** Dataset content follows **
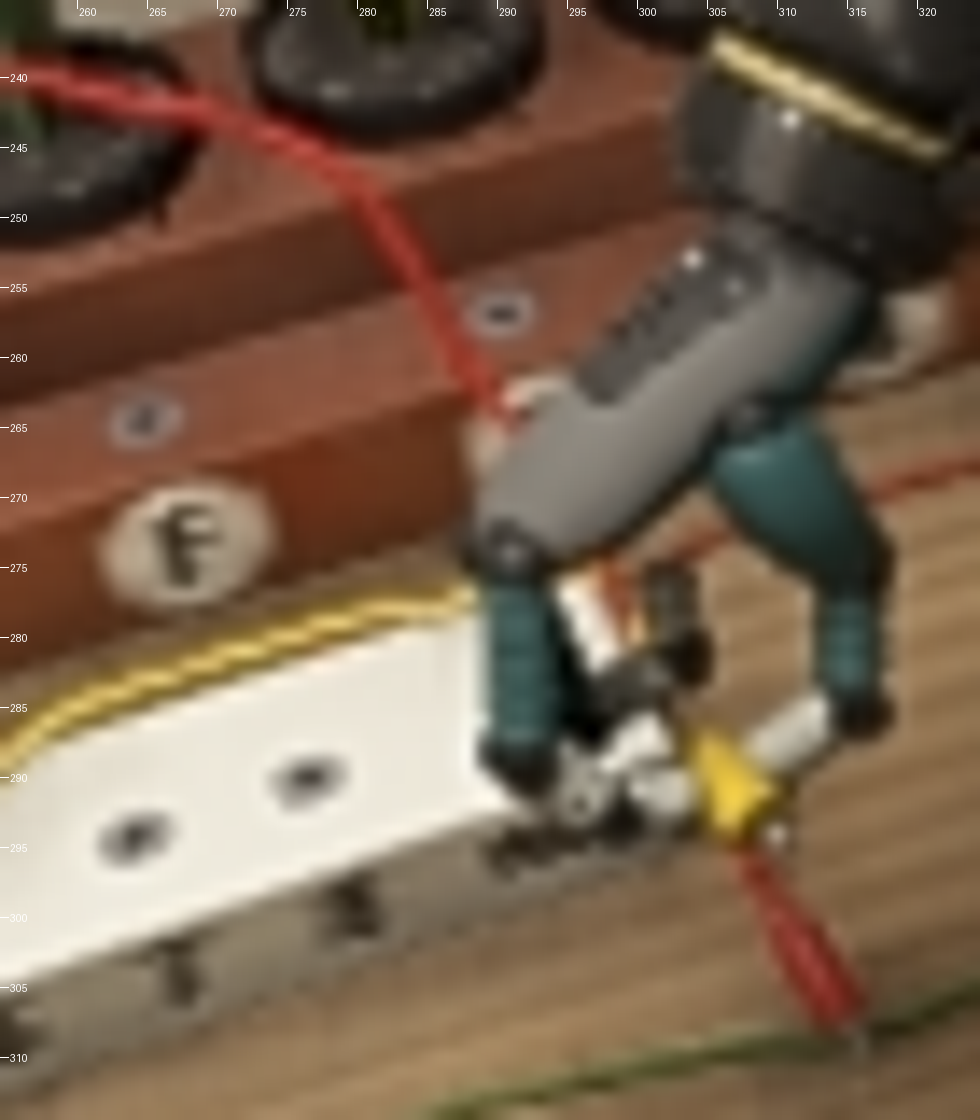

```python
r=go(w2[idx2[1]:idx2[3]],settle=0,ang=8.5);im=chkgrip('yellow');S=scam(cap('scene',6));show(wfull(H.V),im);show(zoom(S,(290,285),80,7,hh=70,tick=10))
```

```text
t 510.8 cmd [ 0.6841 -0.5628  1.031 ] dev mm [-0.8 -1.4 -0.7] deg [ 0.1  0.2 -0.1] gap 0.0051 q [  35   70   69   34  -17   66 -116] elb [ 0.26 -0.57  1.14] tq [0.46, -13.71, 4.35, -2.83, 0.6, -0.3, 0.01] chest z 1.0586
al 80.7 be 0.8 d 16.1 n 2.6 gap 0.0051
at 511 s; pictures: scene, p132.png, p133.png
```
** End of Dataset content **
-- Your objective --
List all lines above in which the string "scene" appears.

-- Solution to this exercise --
r=go(w2[idx2[1]:idx2[3]],settle=0,ang=8.5);im=chkgrip('yellow');S=scam(cap('scene',6));show(wfull(H.V),im);show(zoom(S,(290,285),80,7,hh=70,tick=10))
at 511 s; pictures: scene, p132.png, p133.png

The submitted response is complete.